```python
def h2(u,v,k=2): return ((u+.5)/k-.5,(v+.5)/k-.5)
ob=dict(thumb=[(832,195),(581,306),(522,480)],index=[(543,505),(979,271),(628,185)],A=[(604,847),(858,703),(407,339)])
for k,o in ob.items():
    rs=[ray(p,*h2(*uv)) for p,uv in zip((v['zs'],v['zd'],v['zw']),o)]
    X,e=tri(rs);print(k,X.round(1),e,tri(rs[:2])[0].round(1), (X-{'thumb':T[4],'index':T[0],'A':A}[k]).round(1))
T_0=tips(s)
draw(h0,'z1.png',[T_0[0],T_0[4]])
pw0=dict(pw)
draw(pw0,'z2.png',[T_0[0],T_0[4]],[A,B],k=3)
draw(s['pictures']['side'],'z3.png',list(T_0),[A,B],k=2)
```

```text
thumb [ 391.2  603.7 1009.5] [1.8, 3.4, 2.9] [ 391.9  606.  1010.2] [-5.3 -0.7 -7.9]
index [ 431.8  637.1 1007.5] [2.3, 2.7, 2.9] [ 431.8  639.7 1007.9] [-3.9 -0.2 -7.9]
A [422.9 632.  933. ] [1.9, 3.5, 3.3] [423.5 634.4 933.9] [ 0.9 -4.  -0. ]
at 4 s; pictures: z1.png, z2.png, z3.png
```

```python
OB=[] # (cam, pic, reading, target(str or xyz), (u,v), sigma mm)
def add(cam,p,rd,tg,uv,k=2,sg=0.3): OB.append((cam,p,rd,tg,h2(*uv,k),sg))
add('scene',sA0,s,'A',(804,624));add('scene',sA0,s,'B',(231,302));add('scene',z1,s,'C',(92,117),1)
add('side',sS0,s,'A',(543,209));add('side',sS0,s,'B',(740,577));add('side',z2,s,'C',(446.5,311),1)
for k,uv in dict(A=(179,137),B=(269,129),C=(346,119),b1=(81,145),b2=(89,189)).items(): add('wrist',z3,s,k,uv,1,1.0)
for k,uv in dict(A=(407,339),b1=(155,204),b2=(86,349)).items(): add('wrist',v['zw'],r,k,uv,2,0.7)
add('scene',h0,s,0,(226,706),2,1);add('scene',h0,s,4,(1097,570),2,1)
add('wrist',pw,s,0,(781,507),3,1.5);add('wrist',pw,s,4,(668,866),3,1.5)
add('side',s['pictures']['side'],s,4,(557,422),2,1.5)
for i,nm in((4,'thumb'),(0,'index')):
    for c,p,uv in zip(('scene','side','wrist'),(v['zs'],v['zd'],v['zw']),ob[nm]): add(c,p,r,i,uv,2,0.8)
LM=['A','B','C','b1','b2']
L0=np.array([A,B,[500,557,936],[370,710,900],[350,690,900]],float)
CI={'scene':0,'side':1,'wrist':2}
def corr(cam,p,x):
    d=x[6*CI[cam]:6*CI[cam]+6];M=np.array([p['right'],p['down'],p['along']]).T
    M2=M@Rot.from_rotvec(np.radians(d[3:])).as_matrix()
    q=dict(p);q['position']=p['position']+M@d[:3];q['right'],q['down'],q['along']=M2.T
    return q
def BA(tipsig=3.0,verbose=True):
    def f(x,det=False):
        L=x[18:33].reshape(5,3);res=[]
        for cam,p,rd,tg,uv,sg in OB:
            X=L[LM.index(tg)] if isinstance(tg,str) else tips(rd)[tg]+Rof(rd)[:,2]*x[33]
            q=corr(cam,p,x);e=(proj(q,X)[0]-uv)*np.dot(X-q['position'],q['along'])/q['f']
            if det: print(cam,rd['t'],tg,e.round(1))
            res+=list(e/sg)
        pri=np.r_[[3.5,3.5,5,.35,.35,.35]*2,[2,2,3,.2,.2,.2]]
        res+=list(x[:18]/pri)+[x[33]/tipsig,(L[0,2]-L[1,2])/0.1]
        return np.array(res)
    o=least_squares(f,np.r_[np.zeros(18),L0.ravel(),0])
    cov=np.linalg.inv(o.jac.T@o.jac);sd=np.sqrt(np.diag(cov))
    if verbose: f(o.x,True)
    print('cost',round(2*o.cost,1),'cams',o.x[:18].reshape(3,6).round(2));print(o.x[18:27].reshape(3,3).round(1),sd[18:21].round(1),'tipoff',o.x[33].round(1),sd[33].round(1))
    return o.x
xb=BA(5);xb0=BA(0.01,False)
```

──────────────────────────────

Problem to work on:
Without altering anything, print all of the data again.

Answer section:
```python
def h2(u,v,k=2): return ((u+.5)/k-.5,(v+.5)/k-.5)
ob=dict(thumb=[(832,195),(581,306),(522,480)],index=[(543,505),(979,271),(628,185)],A=[(604,847),(858,703),(407,339)])
for k,o in ob.items():
    rs=[ray(p,*h2(*uv)) for p,uv in zip((v['zs'],v['zd'],v['zw']),o)]
    X,e=tri(rs);print(k,X.round(1),e,tri(rs[:2])[0].round(1), (X-{'thumb':T[4],'index':T[0],'A':A}[k]).round(1))
T_0=tips(s)
draw(h0,'z1.png',[T_0[0],T_0[4]])
pw0=dict(pw)
draw(pw0,'z2.png',[T_0[0],T_0[4]],[A,B],k=3)
draw(s['pictures']['side'],'z3.png',list(T_0),[A,B],k=2)
```

```text
thumb [ 391.2  603.7 1009.5] [1.8, 3.4, 2.9] [ 391.9  606.  1010.2] [-5.3 -0.7 -7.9]
index [ 431.8  637.1 1007.5] [2.3, 2.7, 2.9] [ 431.8  639.7 1007.9] [-3.9 -0.2 -7.9]
A [422.9 632.  933. ] [1.9, 3.5, 3.3] [423.5 634.4 933.9] [ 0.9 -4.  -0. ]
at 4 s; pictures: z1.png, z2.png, z3.png
```

```python
OB=[] # (cam, pic, reading, target(str or xyz), (u,v), sigma mm)
def add(cam,p,rd,tg,uv,k=2,sg=0.3): OB.append((cam,p,rd,tg,h2(*uv,k),sg))
add('scene',sA0,s,'A',(804,624));add('scene',sA0,s,'B',(231,302));add('scene',z1,s,'C',(92,117),1)
add('side',sS0,s,'A',(543,209));add('side',sS0,s,'B',(740,577));add('side',z2,s,'C',(446.5,311),1)
for k,uv in dict(A=(179,137),B=(269,129),C=(346,119),b1=(81,145),b2=(89,189)).items(): add('wrist',z3,s,k,uv,1,1.0)
for k,uv in dict(A=(407,339),b1=(155,204),b2=(86,349)).items(): add('wrist',v['zw'],r,k,uv,2,0.7)
add('scene',h0,s,0,(226,706),2,1);add('scene',h0,s,4,(1097,570),2,1)
add('wrist',pw,s,0,(781,507),3,1.5);add('wrist',pw,s,4,(668,866),3,1.5)
add('side',s['pictures']['side'],s,4,(557,422),2,1.5)
for i,nm in((4,'thumb'),(0,'index')):
    for c,p,uv in zip(('scene','side','wrist'),(v['zs'],v['zd'],v['zw']),ob[nm]): add(c,p,r,i,uv,2,0.8)
LM=['A','B','C','b1','b2']
L0=np.array([A,B,[500,557,936],[370,710,900],[350,690,900]],float)
CI={'scene':0,'side':1,'wrist':2}
def corr(cam,p,x):
    d=x[6*CI[cam]:6*CI[cam]+6];M=np.array([p['right'],p['down'],p['along']]).T
    M2=M@Rot.from_rotvec(np.radians(d[3:])).as_matrix()
    q=dict(p);q['position']=p['position']+M@d[:3];q['right'],q['down'],q['along']=M2.T
    return q
def BA(tipsig=3.0,verbose=True):
    def f(x,det=False):
        L=x[18:33].reshape(5,3);res=[]
        for cam,p,rd,tg,uv,sg in OB:
            X=L[LM.index(tg)] if isinstance(tg,str) else tips(rd)[tg]+Rof(rd)[:,2]*x[33]
            q=corr(cam,p,x);e=(proj(q,X)[0]-uv)*np.dot(X-q['position'],q['along'])/q['f']
            if det: print(cam,rd['t'],tg,e.round(1))
            res+=list(e/sg)
        pri=np.r_[[3.5,3.5,5,.35,.35,.35]*2,[2,2,3,.2,.2,.2]]
        res+=list(x[:18]/pri)+[x[33]/tipsig,(L[0,2]-L[1,2])/0.1]
        return np.array(res)
    o=least_squares(f,np.r_[np.zeros(18),L0.ravel(),0])
    cov=np.linalg.inv(o.jac.T@o.jac);sd=np.sqrt(np.diag(cov))
    if verbose: f(o.x,True)
    print('cost',round(2*o.cost,1),'cams',o.x[:18].reshape(3,6).round(2));print(o.x[18:27].reshape(3,3).round(1),sd[18:21].round(1),'tipoff',o.x[33].round(1),sd[33].round(1))
    return o.x
xb=BA(5);xb0=BA(0.01,False)
```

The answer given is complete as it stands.